Why does this particular accusation bothers me- besides the obvious reason; who wants to be tolled they have demons?- and creates such unease within my soul? I’ve meditated on these words many times while asking God for his advise.

Conclusion: While growing up, my siblings and I were called “devil’s children” or “piu de drac” in the Romanian language, regularly. Our role- according to our accuser- was to torment him. That wasn’t very nice and I’ve tried to break away from such a stigma for years. I’ve succeeded only recently, right after God tolled me to look at the evidence- an evidence between how God treated me during the course of my life versus my accuser. The evidence speaks for itself and I no longer need to worry about a lie, passed around with such ease while leaving behind such damage.

Let me ask you this: What person full of the true spirit of God, would say something like this in your weakest of moments (first one was during my first pregnancy and the second was during these past four years while fighting a diagnosed disease). Only a hurt person would hurt another. Religion, hate, pain and misery would speak out such things while the true spirit of God brings you comfort in your weakness.

Some of you know what I’m talking about. You’ve hurt because of such accusations done in hate against you and excused by religious beliefs.

I do believe in being attacked, as we all are either by disease, disappointment, fear, anger, etc and if not resolved it turns chronic. But when “help” comes with a big dose of guilt, condemnation, accusation and down right hate, it no longer falls in the category of help. And when you’re already fighting a battle you don’t need sand in your eyes.

Thank God for healthy friends, like Chet, Elizabeth, Natalya, Gabi, Lynn, other American friends, my brothers and sisters, my Romanian friends and my family here in America,,, thank God for so many of you, full of love, that outnumbered the other ones. I hope you’re all doing well:)

God Bless:)

Tennis match

Today, for the first time in…let’s not even try to go there but finish the sentence with, many years, I played tennis.

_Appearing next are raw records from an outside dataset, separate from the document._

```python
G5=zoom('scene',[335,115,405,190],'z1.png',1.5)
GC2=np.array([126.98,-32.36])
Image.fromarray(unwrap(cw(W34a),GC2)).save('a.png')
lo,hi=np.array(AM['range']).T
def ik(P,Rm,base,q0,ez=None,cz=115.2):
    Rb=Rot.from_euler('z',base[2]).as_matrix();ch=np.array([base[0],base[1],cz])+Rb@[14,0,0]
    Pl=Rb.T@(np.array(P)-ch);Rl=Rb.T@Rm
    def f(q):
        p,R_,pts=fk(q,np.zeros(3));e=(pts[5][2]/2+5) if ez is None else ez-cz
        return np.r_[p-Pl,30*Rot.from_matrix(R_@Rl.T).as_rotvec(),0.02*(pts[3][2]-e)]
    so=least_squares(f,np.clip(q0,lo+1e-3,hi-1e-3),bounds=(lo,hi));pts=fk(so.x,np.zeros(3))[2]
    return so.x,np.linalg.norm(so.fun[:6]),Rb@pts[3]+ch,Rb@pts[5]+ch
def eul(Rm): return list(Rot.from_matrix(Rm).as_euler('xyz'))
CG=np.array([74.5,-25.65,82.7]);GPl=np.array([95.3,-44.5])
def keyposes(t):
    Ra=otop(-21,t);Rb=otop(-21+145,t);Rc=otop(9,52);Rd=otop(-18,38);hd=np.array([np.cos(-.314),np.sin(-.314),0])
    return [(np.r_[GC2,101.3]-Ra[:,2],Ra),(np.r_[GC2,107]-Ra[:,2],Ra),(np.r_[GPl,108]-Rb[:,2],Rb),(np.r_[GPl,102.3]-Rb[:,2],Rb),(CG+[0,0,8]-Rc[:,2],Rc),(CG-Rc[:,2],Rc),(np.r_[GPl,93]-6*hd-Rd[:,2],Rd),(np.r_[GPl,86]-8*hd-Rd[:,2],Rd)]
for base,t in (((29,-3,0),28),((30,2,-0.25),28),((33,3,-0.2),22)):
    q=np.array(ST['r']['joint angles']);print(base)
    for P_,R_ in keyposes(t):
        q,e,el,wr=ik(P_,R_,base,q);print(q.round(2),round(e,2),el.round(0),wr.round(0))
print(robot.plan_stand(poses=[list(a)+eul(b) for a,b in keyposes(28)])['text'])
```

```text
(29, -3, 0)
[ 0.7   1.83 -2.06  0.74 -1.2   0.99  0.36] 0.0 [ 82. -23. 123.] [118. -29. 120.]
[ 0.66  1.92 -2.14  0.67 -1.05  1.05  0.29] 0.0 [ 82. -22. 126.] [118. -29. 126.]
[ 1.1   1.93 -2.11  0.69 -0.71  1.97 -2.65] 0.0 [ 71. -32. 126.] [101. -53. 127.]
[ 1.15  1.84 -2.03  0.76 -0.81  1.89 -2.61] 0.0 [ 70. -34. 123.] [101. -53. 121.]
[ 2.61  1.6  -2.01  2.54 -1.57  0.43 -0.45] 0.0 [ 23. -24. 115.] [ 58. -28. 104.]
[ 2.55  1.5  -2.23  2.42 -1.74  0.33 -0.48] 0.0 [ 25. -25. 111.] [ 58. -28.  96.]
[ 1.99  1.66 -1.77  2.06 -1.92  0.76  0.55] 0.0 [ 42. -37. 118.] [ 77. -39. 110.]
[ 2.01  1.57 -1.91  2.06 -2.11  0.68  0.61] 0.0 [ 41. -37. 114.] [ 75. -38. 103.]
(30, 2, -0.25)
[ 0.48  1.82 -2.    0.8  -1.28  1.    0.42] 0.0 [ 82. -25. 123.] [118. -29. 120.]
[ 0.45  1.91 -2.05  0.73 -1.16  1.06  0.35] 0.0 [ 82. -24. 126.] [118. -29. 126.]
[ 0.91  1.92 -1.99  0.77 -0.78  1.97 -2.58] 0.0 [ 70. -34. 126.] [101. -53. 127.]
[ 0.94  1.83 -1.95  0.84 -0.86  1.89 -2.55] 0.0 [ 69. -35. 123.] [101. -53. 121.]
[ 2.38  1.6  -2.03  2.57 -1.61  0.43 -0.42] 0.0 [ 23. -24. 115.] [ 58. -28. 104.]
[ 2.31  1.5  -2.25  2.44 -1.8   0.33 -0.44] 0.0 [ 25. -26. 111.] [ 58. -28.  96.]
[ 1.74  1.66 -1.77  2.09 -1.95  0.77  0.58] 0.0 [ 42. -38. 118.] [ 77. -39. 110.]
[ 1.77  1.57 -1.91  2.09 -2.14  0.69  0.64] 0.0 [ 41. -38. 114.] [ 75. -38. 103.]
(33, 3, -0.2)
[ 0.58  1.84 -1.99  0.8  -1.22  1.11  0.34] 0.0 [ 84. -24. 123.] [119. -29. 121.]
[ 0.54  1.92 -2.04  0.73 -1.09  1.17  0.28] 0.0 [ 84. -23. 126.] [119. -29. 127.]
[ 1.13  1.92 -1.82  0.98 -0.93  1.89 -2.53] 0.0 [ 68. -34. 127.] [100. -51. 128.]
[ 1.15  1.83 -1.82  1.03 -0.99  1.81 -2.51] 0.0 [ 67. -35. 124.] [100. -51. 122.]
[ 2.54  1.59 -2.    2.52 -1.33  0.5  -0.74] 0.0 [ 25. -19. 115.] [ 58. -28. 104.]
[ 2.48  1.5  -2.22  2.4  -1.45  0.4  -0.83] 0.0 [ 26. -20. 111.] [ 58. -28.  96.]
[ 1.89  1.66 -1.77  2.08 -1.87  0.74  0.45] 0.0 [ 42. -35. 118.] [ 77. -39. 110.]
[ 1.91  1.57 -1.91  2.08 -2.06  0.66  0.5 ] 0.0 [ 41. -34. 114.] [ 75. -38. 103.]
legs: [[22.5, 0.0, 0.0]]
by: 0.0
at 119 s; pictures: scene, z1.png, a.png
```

Our family went to a very nice tennis court only minutes away from where we live, formed teams and began to play. Mind you, we skipped the stretching part or any of the warming up, because that’s for sissies:) In our own eyes, we played like champions and within minutes felt the weight of the gold metals around our necks, enjoying the imaginary cheers coming from the imaginary audience near by too flabbergasted by such an incredible performance.

I pulled a muscle, but what’s a champion without its injuries? We came, we fought, we conquered.

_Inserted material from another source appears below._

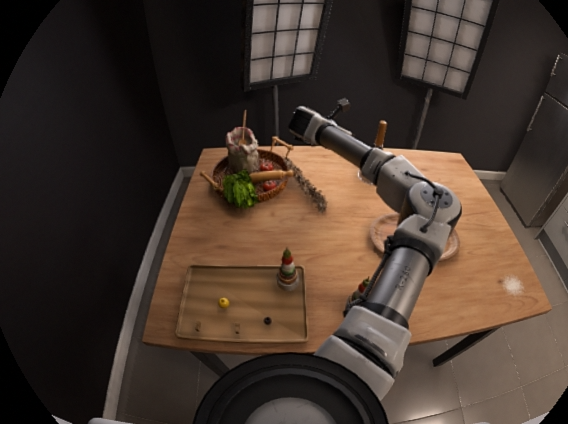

At home, I pulled out of the freezer a bag of vegetables and happily attached it to my upper thigh where the muscles screamed like a toddler who skipped its nap. But I had a smile on my face. This injury made sense to me. I’ve earned this injury fair and square and was very proud of it. I hurt because I lived. Not some stupid bug biting me and nearly killing me then turning me into a walking zombie for years. Noooo, my friends, this was the kind of injury you get because you live, and you have fun living. And I plan to do it again:) My muscle sores have sores, that’s how I feel now, but I smile and keep on tapping this keyboard because I played a match of tennis with my family and we had a fantastic time doing it.

I hope you get a chance to enjoy life in your own way and keep cool this week because real summer has finally arrived in Pacific Northwest.